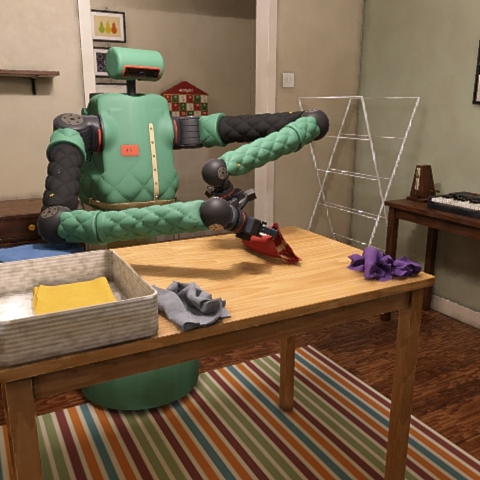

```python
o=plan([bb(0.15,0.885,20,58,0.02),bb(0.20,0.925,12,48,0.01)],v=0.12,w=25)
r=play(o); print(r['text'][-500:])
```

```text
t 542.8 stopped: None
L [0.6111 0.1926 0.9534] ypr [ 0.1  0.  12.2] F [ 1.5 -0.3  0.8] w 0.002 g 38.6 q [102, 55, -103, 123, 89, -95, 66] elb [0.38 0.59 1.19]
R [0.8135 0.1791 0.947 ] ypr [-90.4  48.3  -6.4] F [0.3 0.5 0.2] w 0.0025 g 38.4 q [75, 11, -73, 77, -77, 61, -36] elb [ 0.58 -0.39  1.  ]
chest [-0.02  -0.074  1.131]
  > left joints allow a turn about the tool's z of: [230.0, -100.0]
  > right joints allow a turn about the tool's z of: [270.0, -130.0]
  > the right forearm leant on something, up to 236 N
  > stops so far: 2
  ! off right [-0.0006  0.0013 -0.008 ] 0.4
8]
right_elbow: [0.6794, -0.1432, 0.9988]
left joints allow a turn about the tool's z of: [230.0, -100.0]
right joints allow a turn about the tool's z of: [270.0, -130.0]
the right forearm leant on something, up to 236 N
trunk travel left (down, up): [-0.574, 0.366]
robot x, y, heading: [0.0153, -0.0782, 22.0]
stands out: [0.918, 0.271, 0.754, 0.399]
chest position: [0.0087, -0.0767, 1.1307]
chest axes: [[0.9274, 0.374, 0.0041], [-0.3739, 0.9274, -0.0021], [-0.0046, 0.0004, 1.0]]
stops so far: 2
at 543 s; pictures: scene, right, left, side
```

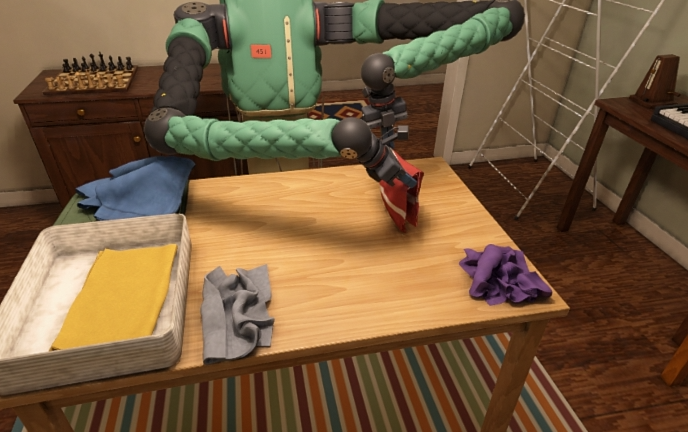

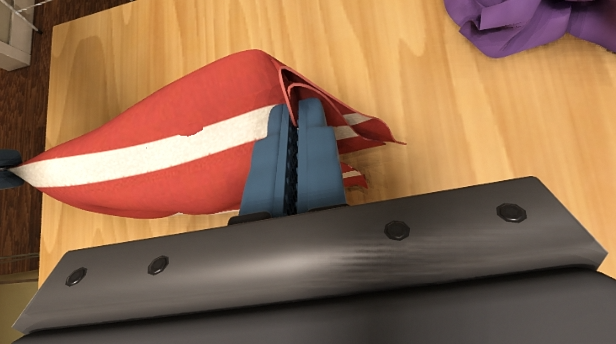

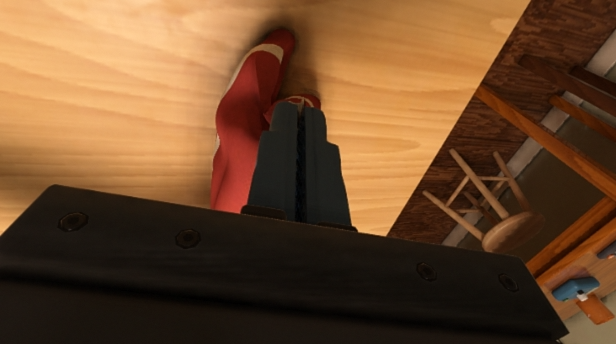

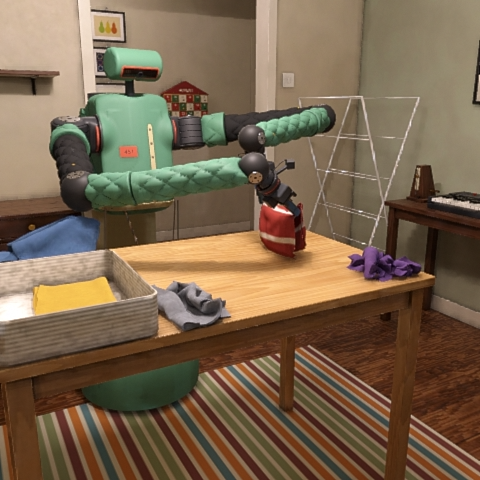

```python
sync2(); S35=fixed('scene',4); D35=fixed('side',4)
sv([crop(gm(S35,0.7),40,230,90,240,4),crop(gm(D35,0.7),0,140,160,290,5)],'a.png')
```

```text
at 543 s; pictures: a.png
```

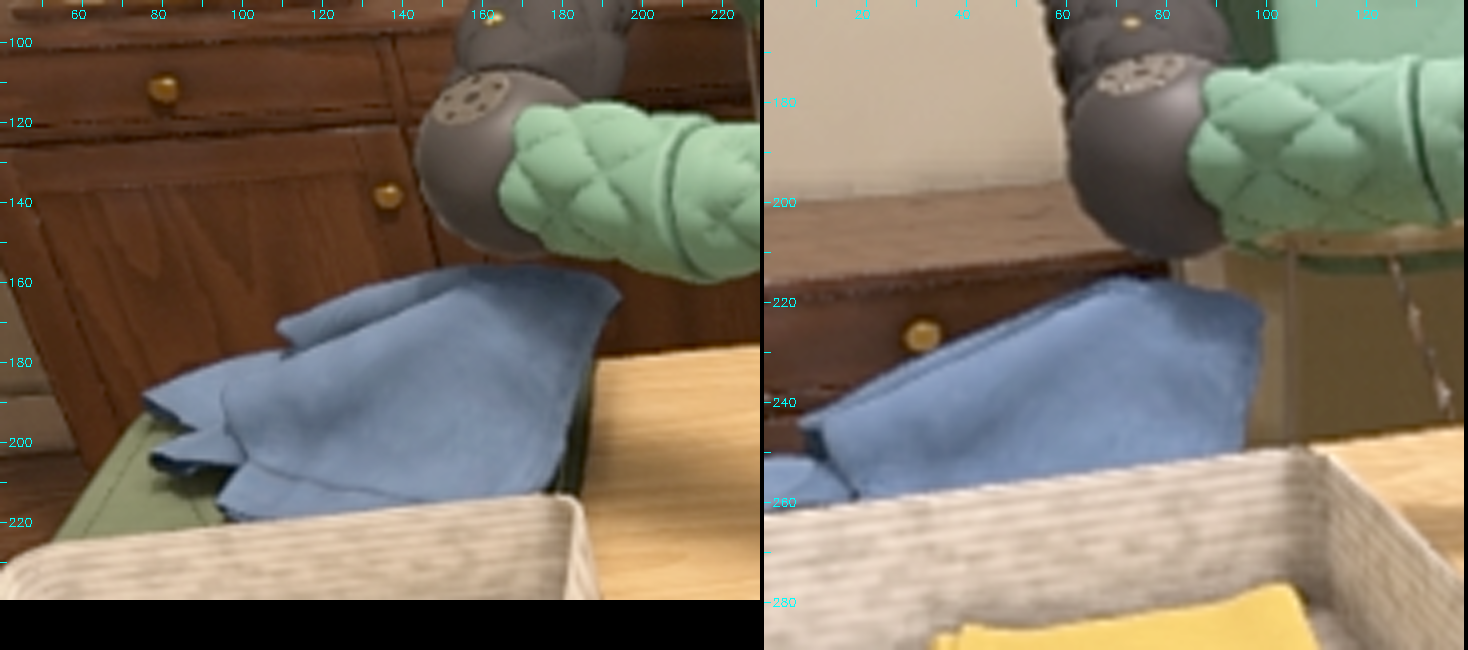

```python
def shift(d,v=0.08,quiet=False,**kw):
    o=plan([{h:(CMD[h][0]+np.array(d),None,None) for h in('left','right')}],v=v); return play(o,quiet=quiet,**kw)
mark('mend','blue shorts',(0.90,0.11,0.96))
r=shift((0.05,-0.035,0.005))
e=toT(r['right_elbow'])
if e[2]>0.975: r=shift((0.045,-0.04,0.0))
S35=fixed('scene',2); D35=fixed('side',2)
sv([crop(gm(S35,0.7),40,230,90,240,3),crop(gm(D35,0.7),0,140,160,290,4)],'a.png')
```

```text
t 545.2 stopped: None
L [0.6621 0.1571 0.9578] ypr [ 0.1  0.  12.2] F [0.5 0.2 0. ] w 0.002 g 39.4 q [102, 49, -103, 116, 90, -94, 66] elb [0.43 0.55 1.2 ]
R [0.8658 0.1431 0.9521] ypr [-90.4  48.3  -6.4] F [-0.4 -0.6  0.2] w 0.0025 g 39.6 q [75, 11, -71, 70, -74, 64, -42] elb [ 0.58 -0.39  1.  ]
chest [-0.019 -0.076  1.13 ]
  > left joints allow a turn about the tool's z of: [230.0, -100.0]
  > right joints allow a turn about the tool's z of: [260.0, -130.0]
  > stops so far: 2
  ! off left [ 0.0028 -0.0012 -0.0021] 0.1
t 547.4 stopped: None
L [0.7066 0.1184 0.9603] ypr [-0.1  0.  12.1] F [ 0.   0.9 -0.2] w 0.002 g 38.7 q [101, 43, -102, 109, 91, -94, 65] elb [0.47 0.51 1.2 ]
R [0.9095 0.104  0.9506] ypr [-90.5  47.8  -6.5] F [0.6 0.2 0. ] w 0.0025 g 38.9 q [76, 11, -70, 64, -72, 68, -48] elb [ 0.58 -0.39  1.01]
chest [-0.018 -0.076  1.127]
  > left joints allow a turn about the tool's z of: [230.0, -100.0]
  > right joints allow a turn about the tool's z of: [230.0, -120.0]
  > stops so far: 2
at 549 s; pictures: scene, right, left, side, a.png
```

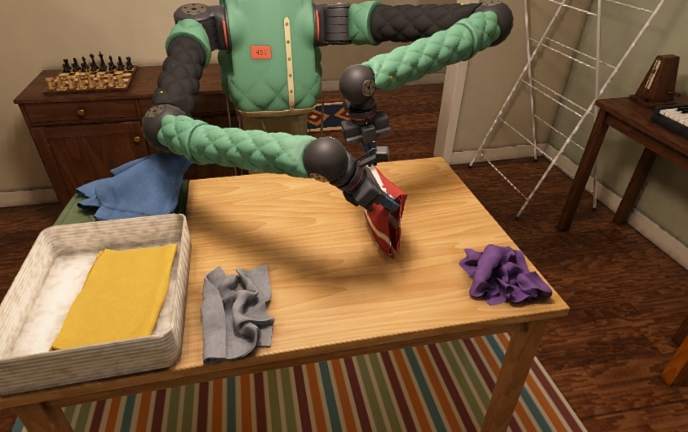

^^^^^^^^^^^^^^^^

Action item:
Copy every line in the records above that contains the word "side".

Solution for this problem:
at 543 s; pictures: scene, right, left, side
sync2(); S35=fixed('scene',4); D35=fixed('side',4)
S35=fixed('scene',2); D35=fixed('side',2)
at 549 s; pictures: scene, right, left, side, a.png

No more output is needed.